2. A sense of loss—of a child, a parent, a lover, a home, youth, an illusion, and so many other things—suffuses the novel. How do the characters respond to loss, destruction, and change?

3. The novel is composed of intimate and emotional monologues that have the tone of a confession. What does Nadia, or Arthur, or Aaron feel themselves to be guilty of? What role does judgment play in the novel?

4. Many of the characters are haunted by doubt or uncertainty, whether it's moral doubt, or self-doubt, or the doubt that comes with a realization of the limits of how fully known we can ever be to one another, of how often we must live unknown and unknowing. What is the nature of Nadia's doubt, as expressed in the question that afflicts her: What if I had been wrong? What kind of uncertainty did Arthur feel in his marriage? And Aaron, as a father? What about Yoav and Leah Weisz?

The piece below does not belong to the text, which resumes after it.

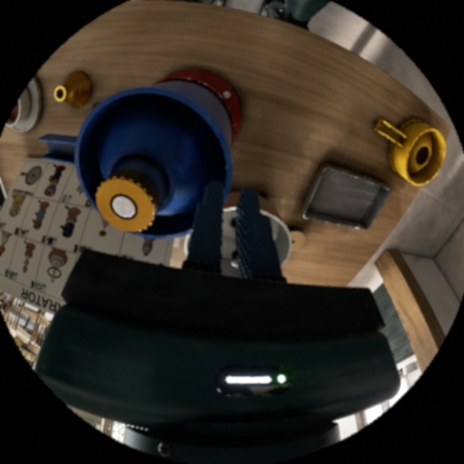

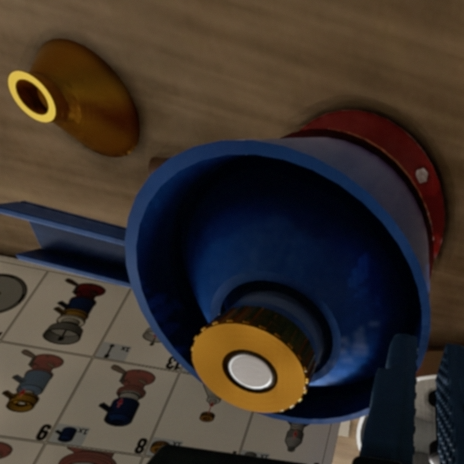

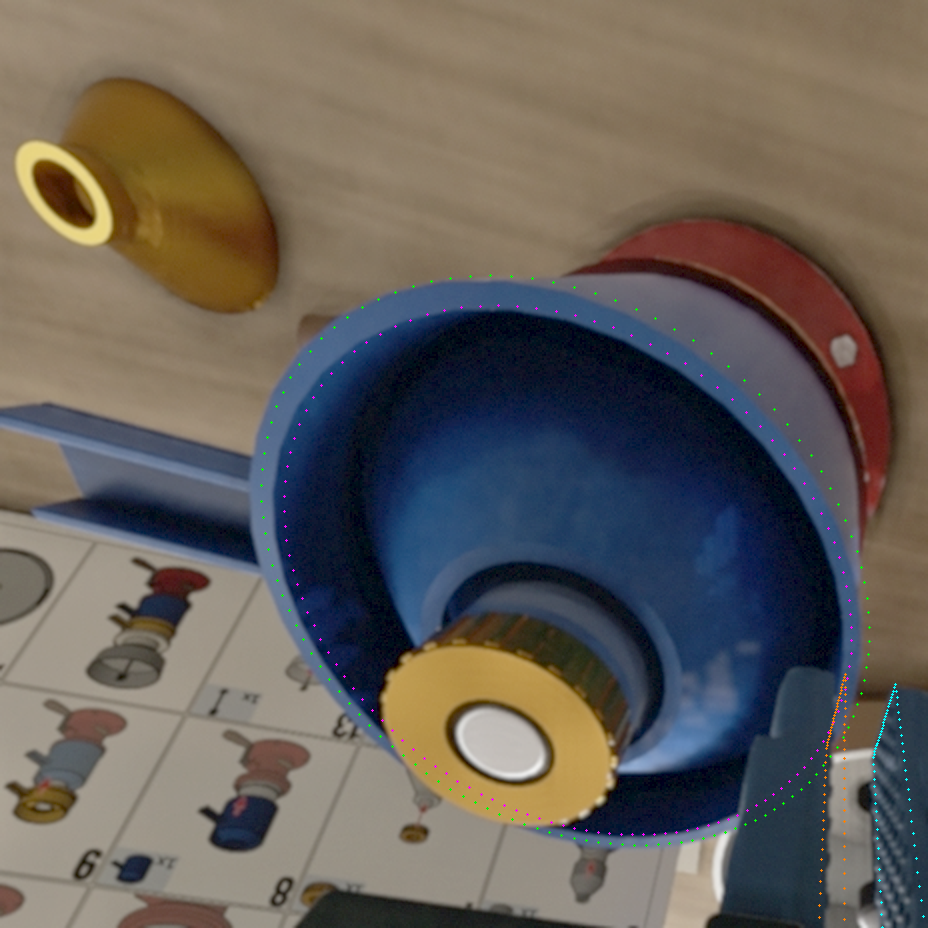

5. Why do you think Lotte chose to give her child away? And why did Nadia choose to give up children, her marriage, a social life—everything but her solitude? What other kinds of sacrifices do the characters make?

6. What role does regret play in the novel?

7. What is the significance of the locked and empty desk drawer?

8. How does the story of Ben Zakkai and the destruction of Jerusalem—a response to catastrophic loss that led to a radical reinvention of Judaism that allowed it to survive in the Diaspora—relate to the rest of the novel?